Dans l’imaginaire collectif, organiser la transmission de son patrimoine ressemble à un casse-tête digne d’un Rubik’s Cube. Le Code civil serait le maître incontesté du jeu, imposant des règles strictes et inflexibles : impossible de contourner la fameuse réserve héréditaire et la sacro-sainte quotité disponible. Vous voulez transmettre votre collection de timbres rares à votre chat ou léguer votre villa à votre meilleur ami ? Pas si vite, le Code civil aurait son mot à dire.

Pourtant, la réalité est bien plus nuancée, et, croyez-le ou non, plus flexible qu’un cours de yoga du dimanche. En effet, respecter à la lettre la réserve héréditaire et la quotité disponible n’est pas une obligation gravée dans le marbre. Non, le Code civil n’a pas la rigidité d’un vieux professeur de latin, et vous pouvez effectivement disposer de votre patrimoine avec une liberté bien plus grande qu’on ne le croit.

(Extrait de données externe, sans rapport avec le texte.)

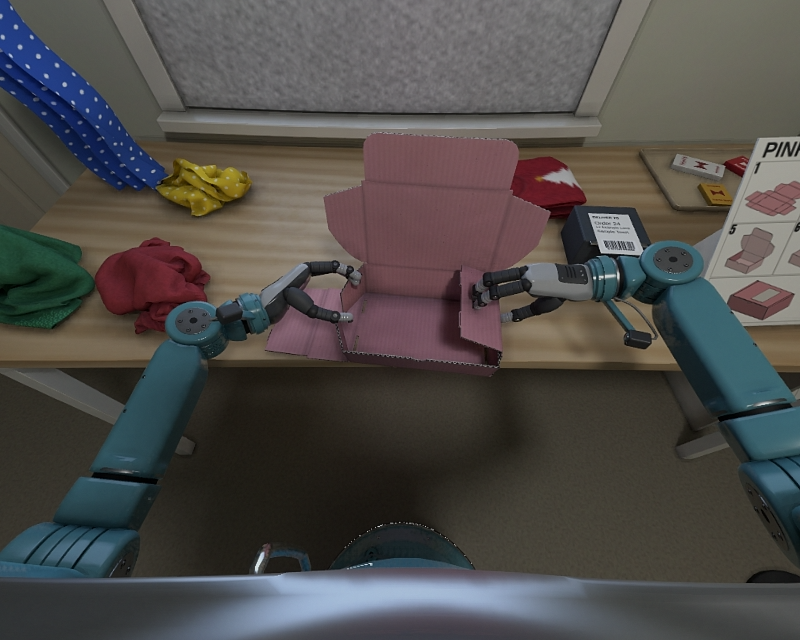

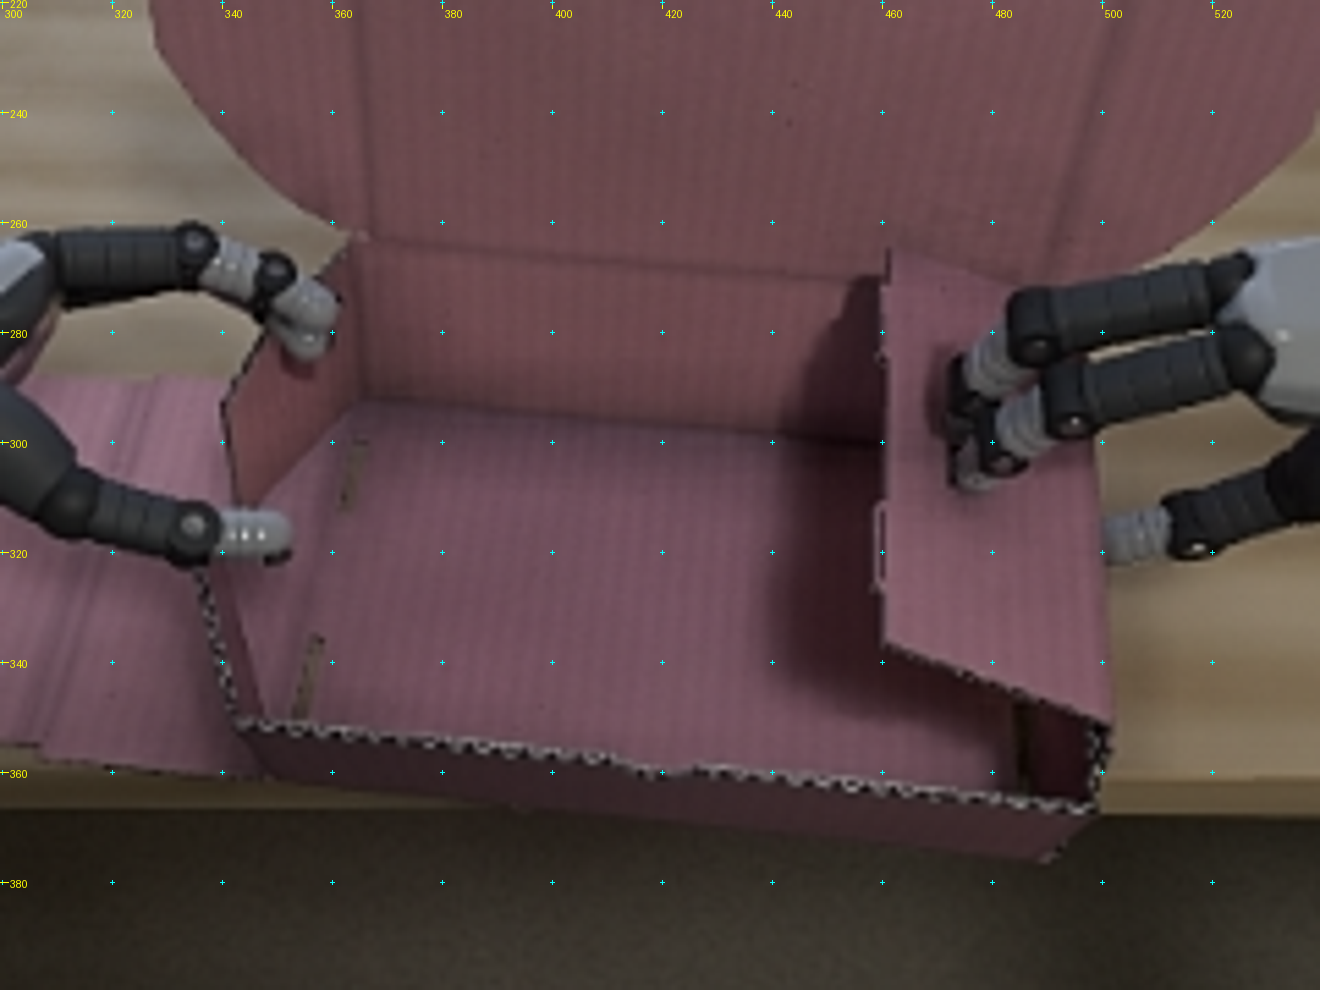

Le secret ? Il réside dans la notion de consensus familial et de bonne entente. Laissez tomber les actions en réduction qui viendraient sanctionner le non-respect des parts réservataires. Ces actions sont « facultatives », mes amis ! Les héritiers peuvent tout à fait accepter la volonté du défunt de ne pas respecter la réserve héréditaire et la quotité disponible. Eh oui, tout n’est qu’une question d’accord, et il est possible de mettre en place une transmission du patrimoine sous le signe de l’harmonie.

Photo de Splash of Rain sur Pexels.com

Au lieu de se lancer dans des manœuvres compliquées comme changer de régime matrimonial pour une communauté universelle (et se vider les poches au passage), pourquoi ne pas envisager une simple donation universelle entre époux, réductible sur demande ? Ou mieux encore, un pacte successoral, aussi appelé pacte de famille. Imaginez un instant : un document notarié où chacun, de bonne foi et avec le sourire, accepte la volonté du parent de déroger aux règles strictes de la réserve héréditaire. C’est la renonciation anticipée à l’action en réduction (RAAR), une sorte de paix des braves signée autour de la table familiale.

Le pacte de famille, c’est un peu comme une charte de la paix version familiale, qui permet d’organiser la succession sur mesure. Idéal pour protéger le conjoint ou pour naviguer les eaux souvent tumultueuses des familles recomposées. En bref, c’est un outil qui permet à chacun de dormir sur ses deux oreilles, sachant que ses dernières volontés seront respectées.

Pour les férus de droit, la RAAR est définie aux articles 929 et suivants du Code civil 🤓. En résumé, elle permet à tout héritier réservataire présomptif de renoncer à exercer une action en réduction avant même l’ouverture de la succession. Une renonciation qui peut s’appliquer à la totalité ou une partie de la réserve, ou même à une libéralité portant sur un bien particulier. Voilà, c’est aussi simple que ça !

Alors, pourquoi s’embêter avec des procédures longues et coûteuses quand un simple pacte de famille pourrait suffire ? C’est comme vouloir monter l’Everest en talons aiguilles quand une paire de baskets suffirait.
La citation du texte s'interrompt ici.